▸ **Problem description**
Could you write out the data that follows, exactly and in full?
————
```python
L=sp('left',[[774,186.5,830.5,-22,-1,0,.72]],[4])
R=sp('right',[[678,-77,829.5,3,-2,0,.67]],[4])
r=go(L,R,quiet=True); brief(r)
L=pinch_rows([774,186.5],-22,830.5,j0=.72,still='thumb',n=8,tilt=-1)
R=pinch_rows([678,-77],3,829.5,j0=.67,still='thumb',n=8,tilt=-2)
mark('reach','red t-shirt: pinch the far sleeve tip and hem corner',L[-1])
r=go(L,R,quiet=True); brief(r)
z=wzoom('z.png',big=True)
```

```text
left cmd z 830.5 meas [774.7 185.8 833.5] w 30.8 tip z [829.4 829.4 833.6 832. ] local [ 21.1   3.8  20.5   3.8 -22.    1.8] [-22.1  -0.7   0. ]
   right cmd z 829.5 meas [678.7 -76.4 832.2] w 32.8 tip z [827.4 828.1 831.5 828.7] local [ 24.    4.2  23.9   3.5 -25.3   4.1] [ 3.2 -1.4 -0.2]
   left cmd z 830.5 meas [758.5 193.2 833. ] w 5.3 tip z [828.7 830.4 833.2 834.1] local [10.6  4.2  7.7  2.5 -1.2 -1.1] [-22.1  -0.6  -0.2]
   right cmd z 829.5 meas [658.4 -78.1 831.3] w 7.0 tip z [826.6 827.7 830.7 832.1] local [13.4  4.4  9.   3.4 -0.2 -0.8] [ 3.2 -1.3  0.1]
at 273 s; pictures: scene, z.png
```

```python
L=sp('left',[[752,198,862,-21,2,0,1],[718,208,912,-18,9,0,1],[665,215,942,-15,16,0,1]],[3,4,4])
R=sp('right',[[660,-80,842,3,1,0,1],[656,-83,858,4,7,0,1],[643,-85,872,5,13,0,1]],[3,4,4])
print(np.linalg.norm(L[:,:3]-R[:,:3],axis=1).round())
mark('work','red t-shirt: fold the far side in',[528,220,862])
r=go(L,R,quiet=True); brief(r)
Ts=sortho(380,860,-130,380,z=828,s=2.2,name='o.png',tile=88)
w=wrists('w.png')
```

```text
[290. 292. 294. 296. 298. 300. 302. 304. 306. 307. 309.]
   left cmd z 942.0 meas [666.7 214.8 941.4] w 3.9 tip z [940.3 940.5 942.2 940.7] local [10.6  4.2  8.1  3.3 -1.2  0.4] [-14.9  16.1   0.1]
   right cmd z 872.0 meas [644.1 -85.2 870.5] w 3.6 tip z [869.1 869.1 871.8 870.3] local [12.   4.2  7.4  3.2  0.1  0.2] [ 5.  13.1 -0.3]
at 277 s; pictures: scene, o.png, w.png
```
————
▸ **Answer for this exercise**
```python
L=sp('left',[[774,186.5,830.5,-22,-1,0,.72]],[4])
R=sp('right',[[678,-77,829.5,3,-2,0,.67]],[4])
r=go(L,R,quiet=True); brief(r)
L=pinch_rows([774,186.5],-22,830.5,j0=.72,still='thumb',n=8,tilt=-1)
R=pinch_rows([678,-77],3,829.5,j0=.67,still='thumb',n=8,tilt=-2)
mark('reach','red t-shirt: pinch the far sleeve tip and hem corner',L[-1])
r=go(L,R,quiet=True); brief(r)
z=wzoom('z.png',big=True)
```

```text
left cmd z 830.5 meas [774.7 185.8 833.5] w 30.8 tip z [829.4 829.4 833.6 832. ] local [ 21.1   3.8  20.5   3.8 -22.    1.8] [-22.1  -0.7   0. ]
   right cmd z 829.5 meas [678.7 -76.4 832.2] w 32.8 tip z [827.4 828.1 831.5 828.7] local [ 24.    4.2  23.9   3.5 -25.3   4.1] [ 3.2 -1.4 -0.2]
   left cmd z 830.5 meas [758.5 193.2 833. ] w 5.3 tip z [828.7 830.4 833.2 834.1] local [10.6  4.2  7.7  2.5 -1.2 -1.1] [-22.1  -0.6  -0.2]
   right cmd z 829.5 meas [658.4 -78.1 831.3] w 7.0 tip z [826.6 827.7 830.7 832.1] local [13.4  4.4  9.   3.4 -0.2 -0.8] [ 3.2 -1.3  0.1]
at 273 s; pictures: scene, z.png
```

```python
L=sp('left',[[752,198,862,-21,2,0,1],[718,208,912,-18,9,0,1],[665,215,942,-15,16,0,1]],[3,4,4])
R=sp('right',[[660,-80,842,3,1,0,1],[656,-83,858,4,7,0,1],[643,-85,872,5,13,0,1]],[3,4,4])
print(np.linalg.norm(L[:,:3]-R[:,:3],axis=1).round())
mark('work','red t-shirt: fold the far side in',[528,220,862])
r=go(L,R,quiet=True); brief(r)
Ts=sortho(380,860,-130,380,z=828,s=2.2,name='o.png',tile=88)
w=wrists('w.png')
```

```text
[290. 292. 294. 296. 298. 300. 302. 304. 306. 307. 309.]
   left cmd z 942.0 meas [666.7 214.8 941.4] w 3.9 tip z [940.3 940.5 942.2 940.7] local [10.6  4.2  8.1  3.3 -1.2  0.4] [-14.9  16.1   0.1]
   right cmd z 872.0 meas [644.1 -85.2 870.5] w 3.6 tip z [869.1 869.1 871.8 870.3] local [12.   4.2  7.4  3.2  0.1  0.2] [ 5.  13.1 -0.3]
at 277 s; pictures: scene, o.png, w.png
```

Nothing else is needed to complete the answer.